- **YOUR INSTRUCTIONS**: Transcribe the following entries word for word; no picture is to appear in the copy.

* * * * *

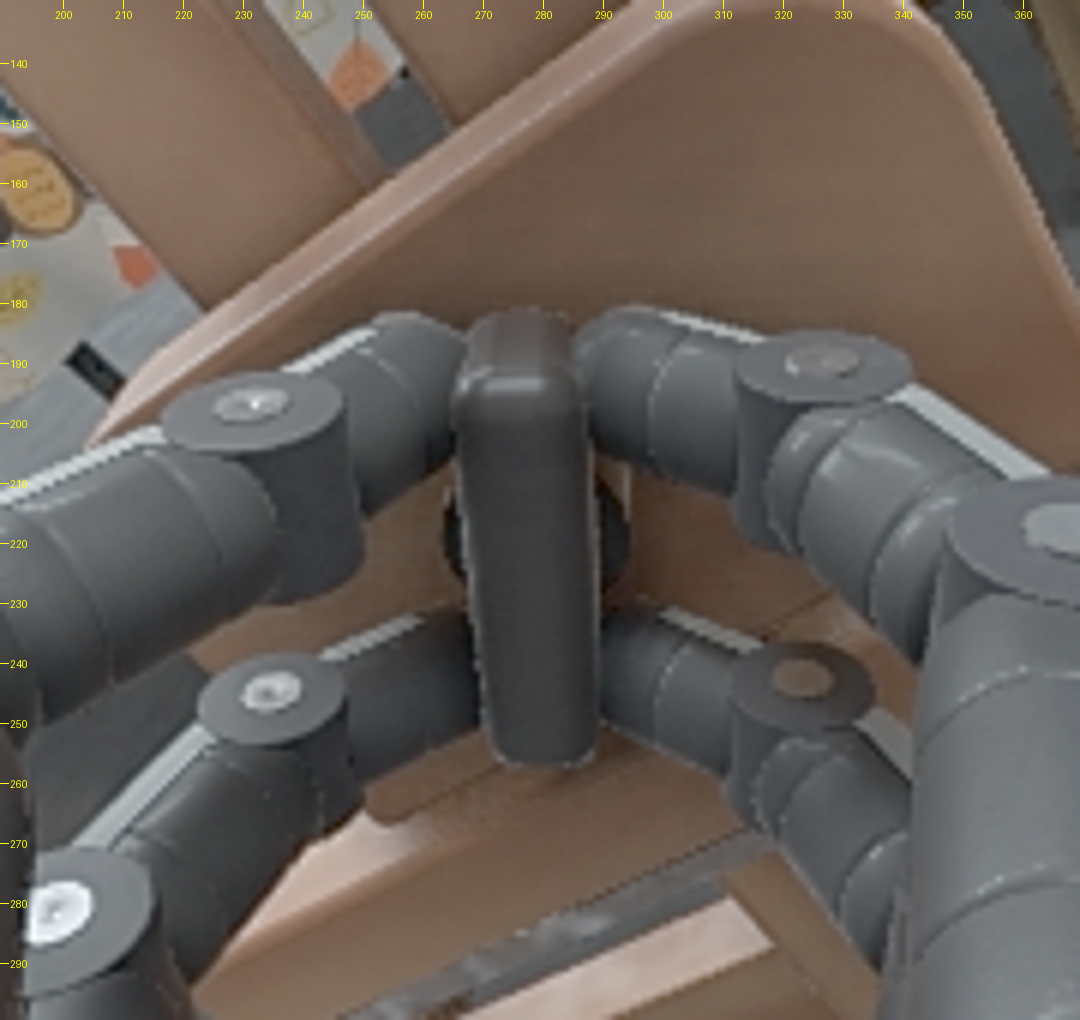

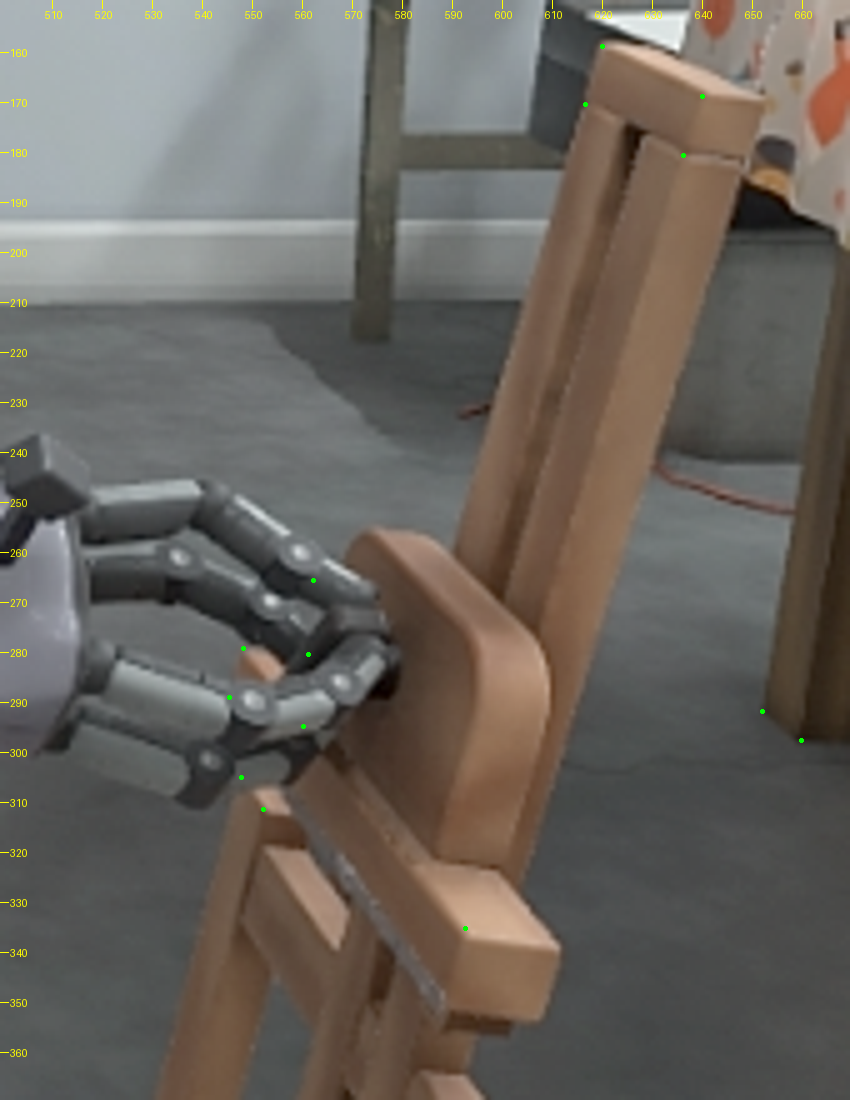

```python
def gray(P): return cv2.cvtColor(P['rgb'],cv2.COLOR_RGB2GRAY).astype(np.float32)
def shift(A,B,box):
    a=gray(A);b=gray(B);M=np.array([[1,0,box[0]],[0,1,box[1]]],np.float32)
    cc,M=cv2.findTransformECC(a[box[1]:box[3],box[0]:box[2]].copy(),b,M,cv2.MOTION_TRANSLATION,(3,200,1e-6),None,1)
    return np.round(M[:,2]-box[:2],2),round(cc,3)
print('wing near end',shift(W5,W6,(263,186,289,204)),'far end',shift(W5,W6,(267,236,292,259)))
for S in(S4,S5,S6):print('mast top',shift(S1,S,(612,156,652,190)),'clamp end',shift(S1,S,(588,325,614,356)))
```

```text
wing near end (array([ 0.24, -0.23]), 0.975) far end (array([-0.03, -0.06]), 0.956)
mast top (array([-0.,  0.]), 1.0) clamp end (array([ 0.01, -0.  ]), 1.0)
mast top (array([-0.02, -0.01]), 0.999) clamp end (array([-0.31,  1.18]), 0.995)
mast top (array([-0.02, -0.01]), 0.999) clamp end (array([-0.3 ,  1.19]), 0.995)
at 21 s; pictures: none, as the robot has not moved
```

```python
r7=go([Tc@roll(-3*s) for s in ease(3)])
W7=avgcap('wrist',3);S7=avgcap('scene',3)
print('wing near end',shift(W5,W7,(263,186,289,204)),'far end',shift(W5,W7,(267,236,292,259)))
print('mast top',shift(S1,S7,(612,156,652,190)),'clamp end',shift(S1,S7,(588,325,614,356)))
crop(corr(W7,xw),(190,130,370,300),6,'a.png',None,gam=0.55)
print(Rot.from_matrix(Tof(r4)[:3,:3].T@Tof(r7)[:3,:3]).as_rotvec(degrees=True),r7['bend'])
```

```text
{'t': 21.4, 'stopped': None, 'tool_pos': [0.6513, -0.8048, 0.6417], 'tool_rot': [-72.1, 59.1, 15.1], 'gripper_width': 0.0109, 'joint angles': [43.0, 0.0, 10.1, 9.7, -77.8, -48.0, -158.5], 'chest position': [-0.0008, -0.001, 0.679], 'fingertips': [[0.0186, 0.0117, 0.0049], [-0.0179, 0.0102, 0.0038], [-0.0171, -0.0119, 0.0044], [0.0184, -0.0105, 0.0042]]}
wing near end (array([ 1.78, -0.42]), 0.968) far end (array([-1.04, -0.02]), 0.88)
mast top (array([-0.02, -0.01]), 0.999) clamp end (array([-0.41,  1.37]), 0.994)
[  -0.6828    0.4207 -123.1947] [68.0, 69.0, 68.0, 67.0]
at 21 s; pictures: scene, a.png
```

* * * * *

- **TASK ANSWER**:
```python
def gray(P): return cv2.cvtColor(P['rgb'],cv2.COLOR_RGB2GRAY).astype(np.float32)
def shift(A,B,box):
    a=gray(A);b=gray(B);M=np.array([[1,0,box[0]],[0,1,box[1]]],np.float32)
    cc,M=cv2.findTransformECC(a[box[1]:box[3],box[0]:box[2]].copy(),b,M,cv2.MOTION_TRANSLATION,(3,200,1e-6),None,1)
    return np.round(M[:,2]-box[:2],2),round(cc,3)
print('wing near end',shift(W5,W6,(263,186,289,204)),'far end',shift(W5,W6,(267,236,292,259)))
for S in(S4,S5,S6):print('mast top',shift(S1,S,(612,156,652,190)),'clamp end',shift(S1,S,(588,325,614,356)))
```

```text
wing near end (array([ 0.24, -0.23]), 0.975) far end (array([-0.03, -0.06]), 0.956)
mast top (array([-0.,  0.]), 1.0) clamp end (array([ 0.01, -0.  ]), 1.0)
mast top (array([-0.02, -0.01]), 0.999) clamp end (array([-0.31,  1.18]), 0.995)
mast top (array([-0.02, -0.01]), 0.999) clamp end (array([-0.3 ,  1.19]), 0.995)
at 21 s; pictures: none, as the robot has not moved
```

```python
r7=go([Tc@roll(-3*s) for s in ease(3)])
W7=avgcap('wrist',3);S7=avgcap('scene',3)
print('wing near end',shift(W5,W7,(263,186,289,204)),'far end',shift(W5,W7,(267,236,292,259)))
print('mast top',shift(S1,S7,(612,156,652,190)),'clamp end',shift(S1,S7,(588,325,614,356)))
crop(corr(W7,xw),(190,130,370,300),6,'a.png',None,gam=0.55)
print(Rot.from_matrix(Tof(r4)[:3,:3].T@Tof(r7)[:3,:3]).as_rotvec(degrees=True),r7['bend'])
```

```text
{'t': 21.4, 'stopped': None, 'tool_pos': [0.6513, -0.8048, 0.6417], 'tool_rot': [-72.1, 59.1, 15.1], 'gripper_width': 0.0109, 'joint angles': [43.0, 0.0, 10.1, 9.7, -77.8, -48.0, -158.5], 'chest position': [-0.0008, -0.001, 0.679], 'fingertips': [[0.0186, 0.0117, 0.0049], [-0.0179, 0.0102, 0.0038], [-0.0171, -0.0119, 0.0044], [0.0184, -0.0105, 0.0042]]}
wing near end (array([ 1.78, -0.42]), 0.968) far end (array([-1.04, -0.02]), 0.88)
mast top (array([-0.02, -0.01]), 0.999) clamp end (array([-0.41,  1.37]), 0.994)
[  -0.6828    0.4207 -123.1947] [68.0, 69.0, 68.0, 67.0]
at 21 s; pictures: scene, a.png
```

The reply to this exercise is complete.